Jan. 25, 2023
Theodore J. Boutrous, Jr.
See more on Theodore J. Boutrous, Jr.Gibson, Dunn & Crutcher LLP
LOS ANGELES - With a multifaceted docket that ranges from the former UC Hastings College of the Law's name change to a massive reverse hiring discrimination class action to your cup of morning joe, Theodore J. Boutrous Jr. is a prominent, go-to advocate at Gibson, Dunn & Crutcher LLP.
He's been with the firm since 1987, when he joined as an associate in the appellate group in Washington, D.C. He was mentored by Gibson Dunn partner Theodore B. Olson, whose career includes a stint as U.S. Solicitor General. As appellate work expanded on the West Coast, Boutrous moved to Los Angeles in 2000. He's on the firm's executive and management committees.
Boutrous relishes his varied caseload. "It makes life interesting and exciting," he said. "My cases cut across our legal, social and political life.

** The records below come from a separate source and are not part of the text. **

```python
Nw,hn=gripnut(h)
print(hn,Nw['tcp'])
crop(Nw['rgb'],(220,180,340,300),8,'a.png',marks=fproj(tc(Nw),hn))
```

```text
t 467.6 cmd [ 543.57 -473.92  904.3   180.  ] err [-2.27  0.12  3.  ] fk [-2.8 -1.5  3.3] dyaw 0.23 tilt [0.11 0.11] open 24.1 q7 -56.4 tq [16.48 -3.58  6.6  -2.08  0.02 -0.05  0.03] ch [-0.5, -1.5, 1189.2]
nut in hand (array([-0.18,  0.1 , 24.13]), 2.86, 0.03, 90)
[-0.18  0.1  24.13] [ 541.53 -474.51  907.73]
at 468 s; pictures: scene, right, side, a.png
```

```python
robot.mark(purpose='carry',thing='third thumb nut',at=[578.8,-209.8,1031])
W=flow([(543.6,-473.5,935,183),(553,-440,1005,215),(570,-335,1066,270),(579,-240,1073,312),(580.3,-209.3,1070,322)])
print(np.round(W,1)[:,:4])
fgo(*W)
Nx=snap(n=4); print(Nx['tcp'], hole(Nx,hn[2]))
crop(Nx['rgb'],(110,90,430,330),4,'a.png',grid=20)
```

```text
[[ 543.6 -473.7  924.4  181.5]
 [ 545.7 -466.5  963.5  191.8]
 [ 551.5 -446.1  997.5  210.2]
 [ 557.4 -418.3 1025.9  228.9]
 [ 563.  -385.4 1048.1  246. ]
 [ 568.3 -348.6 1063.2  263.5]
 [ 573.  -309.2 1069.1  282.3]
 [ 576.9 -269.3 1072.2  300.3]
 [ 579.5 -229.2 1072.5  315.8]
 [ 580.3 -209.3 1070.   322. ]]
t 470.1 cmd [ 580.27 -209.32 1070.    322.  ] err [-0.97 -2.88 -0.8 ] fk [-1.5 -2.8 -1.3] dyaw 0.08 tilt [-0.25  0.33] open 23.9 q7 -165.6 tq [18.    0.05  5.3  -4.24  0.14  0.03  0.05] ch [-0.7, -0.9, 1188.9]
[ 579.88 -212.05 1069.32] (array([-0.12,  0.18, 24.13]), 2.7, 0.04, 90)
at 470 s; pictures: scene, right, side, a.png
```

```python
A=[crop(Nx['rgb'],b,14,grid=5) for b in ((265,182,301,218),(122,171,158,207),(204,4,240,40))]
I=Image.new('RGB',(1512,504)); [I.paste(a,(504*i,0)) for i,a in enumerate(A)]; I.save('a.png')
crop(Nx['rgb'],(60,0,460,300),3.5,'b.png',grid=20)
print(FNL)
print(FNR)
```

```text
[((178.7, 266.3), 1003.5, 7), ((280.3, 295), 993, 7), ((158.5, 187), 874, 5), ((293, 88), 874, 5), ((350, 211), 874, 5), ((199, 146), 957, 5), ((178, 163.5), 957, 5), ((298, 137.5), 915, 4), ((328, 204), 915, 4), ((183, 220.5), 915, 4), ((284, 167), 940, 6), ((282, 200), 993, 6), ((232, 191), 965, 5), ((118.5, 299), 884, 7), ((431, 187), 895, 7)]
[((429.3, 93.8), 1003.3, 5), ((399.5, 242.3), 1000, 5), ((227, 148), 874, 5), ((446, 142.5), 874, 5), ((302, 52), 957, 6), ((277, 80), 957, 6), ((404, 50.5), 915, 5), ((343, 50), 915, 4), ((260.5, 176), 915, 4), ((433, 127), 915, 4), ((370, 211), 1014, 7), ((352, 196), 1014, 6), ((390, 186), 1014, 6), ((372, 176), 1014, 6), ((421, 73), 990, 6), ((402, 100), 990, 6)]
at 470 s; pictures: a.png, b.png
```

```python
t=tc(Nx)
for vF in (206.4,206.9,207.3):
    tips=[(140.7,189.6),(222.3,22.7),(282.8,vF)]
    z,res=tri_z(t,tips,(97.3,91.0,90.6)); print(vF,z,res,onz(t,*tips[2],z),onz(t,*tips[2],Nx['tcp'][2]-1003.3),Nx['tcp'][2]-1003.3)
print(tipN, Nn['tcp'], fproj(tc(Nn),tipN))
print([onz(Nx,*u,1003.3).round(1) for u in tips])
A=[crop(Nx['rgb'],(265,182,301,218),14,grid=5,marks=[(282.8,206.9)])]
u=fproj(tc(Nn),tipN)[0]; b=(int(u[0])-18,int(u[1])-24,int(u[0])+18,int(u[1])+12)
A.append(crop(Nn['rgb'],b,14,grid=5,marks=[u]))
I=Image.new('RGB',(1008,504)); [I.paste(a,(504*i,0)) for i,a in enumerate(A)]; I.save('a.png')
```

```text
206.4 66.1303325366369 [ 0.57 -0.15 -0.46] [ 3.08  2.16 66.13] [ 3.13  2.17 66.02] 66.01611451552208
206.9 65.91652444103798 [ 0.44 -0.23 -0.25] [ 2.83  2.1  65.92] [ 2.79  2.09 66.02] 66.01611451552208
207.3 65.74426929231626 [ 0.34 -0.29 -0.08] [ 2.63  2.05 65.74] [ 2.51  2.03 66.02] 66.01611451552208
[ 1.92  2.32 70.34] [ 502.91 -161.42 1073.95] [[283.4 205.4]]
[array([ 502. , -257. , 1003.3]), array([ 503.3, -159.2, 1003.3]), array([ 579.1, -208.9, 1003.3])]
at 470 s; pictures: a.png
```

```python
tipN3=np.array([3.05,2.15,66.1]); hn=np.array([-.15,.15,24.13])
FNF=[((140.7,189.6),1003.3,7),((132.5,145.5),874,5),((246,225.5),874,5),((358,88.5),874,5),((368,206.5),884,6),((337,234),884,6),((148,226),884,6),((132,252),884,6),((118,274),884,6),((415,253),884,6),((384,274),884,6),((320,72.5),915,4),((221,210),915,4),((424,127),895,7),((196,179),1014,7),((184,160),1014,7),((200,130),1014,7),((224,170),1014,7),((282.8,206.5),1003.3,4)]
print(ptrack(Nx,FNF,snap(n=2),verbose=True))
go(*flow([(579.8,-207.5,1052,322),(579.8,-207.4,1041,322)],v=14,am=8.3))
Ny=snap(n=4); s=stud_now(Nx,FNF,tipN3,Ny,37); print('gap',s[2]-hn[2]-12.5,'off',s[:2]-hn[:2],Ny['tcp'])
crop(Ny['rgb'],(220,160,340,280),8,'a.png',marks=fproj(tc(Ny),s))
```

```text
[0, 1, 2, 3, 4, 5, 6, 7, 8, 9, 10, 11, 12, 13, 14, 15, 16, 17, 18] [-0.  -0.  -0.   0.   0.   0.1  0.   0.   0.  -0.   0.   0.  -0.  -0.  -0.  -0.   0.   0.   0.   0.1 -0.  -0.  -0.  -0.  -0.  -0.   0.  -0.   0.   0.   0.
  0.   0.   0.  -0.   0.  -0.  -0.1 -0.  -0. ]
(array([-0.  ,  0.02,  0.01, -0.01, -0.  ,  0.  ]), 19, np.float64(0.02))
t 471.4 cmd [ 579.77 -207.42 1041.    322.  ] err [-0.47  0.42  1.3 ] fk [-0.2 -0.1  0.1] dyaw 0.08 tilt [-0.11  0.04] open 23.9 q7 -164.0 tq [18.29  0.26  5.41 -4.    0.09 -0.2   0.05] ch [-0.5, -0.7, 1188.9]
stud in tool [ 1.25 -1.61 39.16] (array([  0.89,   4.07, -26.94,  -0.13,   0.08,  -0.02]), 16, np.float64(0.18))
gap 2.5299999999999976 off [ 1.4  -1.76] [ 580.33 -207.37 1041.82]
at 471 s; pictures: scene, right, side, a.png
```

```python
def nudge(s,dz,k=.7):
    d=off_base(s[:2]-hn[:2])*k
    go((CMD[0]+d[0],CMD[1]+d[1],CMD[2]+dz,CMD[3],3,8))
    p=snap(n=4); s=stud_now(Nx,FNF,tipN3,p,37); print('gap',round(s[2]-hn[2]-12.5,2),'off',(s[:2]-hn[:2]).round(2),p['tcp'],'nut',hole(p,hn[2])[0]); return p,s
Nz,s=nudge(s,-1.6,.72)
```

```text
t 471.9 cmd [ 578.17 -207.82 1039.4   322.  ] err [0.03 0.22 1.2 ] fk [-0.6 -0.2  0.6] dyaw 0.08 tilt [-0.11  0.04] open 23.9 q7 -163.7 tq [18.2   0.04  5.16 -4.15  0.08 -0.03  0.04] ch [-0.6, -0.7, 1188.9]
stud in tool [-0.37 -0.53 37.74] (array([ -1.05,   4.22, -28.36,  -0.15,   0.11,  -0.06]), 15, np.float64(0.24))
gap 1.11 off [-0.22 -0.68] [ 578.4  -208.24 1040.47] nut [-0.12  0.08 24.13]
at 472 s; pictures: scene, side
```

My world looks like a cross-section of our existence."
At the close of 2022, Boutrous successfully fought off efforts to halt Hastings' name change, allowing the school to go forward in 2023 with the switch to its new moniker: UC College of the Law, San Francisco. Boutrous defeated a bid for a preliminary injunction by some alumni and descendants of namesake Serranus Clinton Hastings, a former chief justice of the state Supreme Court found by a school commission to have participated in the genocide of Yuki people in Mendocino County in the 1850s. Hastings College Conservation Committee v. State of California et al., CGC-22- 602149 (S.F. Super. Ct., filed Oct. 4, 2022).
At a Dec. 30 hearing, Boutrous persuaded the court that the 1878 act that created the law school was a statute, not a contract, and that the plaintiffs' contract clause claims fail. Boutrous and the school are also appealing an adverse anti-SLAPP ruling on the issue.
"Naming an institution is speech," Boutrous said. "The plaintiffs themselves say the renaming is political speech." The matter is now at the 1st District Court of Appeal. In a win for a tech client, Boutrous argued successfully against certification of the largest classes in a nationwide reverse employment discrimination case. The plaintiffs, four former employees of defendant Cognizant Technology Solutions Corp., alleged the company offered preferential hiring, promotions and terminations to Indians and South Asians. Palmer v. Cognizant Technology Solutions Corp., 2:17-cv-06848 (C.D. Cal., filed Sept. 18, 2017).
In October 2022, the court denied certification of the hiring and termination classes, adopting Boutrous' arguments. Those wins cut Cognizant's exposure by reducing the class size to less than 2% of what the plaintiffs originally sought. Boutrous said he'd seek review of the rest at the 9th U.S. Circuit Court of Appeals.
"We've seen several of these big reverse discrimination cases filed by the same firm," Boutrous said. "They raise issues we confronted in Dukes v. Walmart. I really like being able to put by past cases to work for me."
In a case that could reach the state Supreme Court, Boutrous represents Nestlé USA and other major players in the coffee industry who are defending the brew against claim they violated Proposition 65 by failing to include cancer warnings on coffee products. Before the defendants retained Gibson Dunn, a trial court had ruled the companies were liable and had scheduled a penalties phase at which the plaintiff was seeking more than $1 billion. Boutrous' appeal led to a reversal. Council for Education and Research on Toxics v. Starbucks Corp. et al., B309227 and B310481 (2d DCA, op. filed Oct. 26, 2022).
"I do think about the case when I have a cup," Boutrous said. "We're here to help."